Leverage/outliers in large data sets

noetsi

Fortran must die
#1
Typically discussions of these and their impact on regression deal with individual points. Commonly I have 10-30 thousand data points and its unlikely that one point will have a large impact. But I have many outliers and jointly a set of such points might influence the results.

So how do you tell if a set, not one, outlier is influencing the results (ideally in terms of leverage).
 

lken

New Member
#2
I this case I would say looking at your data graphically might be a better option than relying on packages to calculate outliers for you.

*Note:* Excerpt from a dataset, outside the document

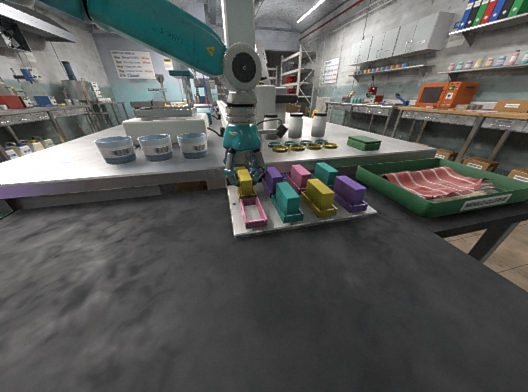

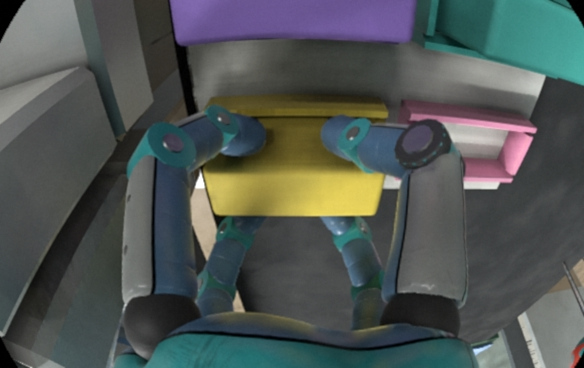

Or, you can try to use stats to create critical cut off values for outliers (from stack overflow): Lund, R. E. 1975, "Tables for An Approximate Test for Outliers in Linear Models", Technometrics, vol. 17, no. 4, pp. 473-476. and Prescott, P. 1975, "An Approximate Test for Outliers in Linear Models", Technometrics, vol. 17, no. 1, pp. 129-132
 

hlsmith

Omega Contributor
#3
Per my own thoughts which may mirror Iken's links, you may think about temporarily removing the upper or lower ?tile observations and see if there is an affect. ?tile = whatever percentile you decided to define. Also, given the graphical approach you may be able to Color code these ?tiles observation in your graph and if they are way out on the fringe you can better understand them.
 

Miner

TS Contributor
#4
Are you able to attribute these outliers to an assignable cause that would allow you to legitimately remove them? Have you considered robust regression methods?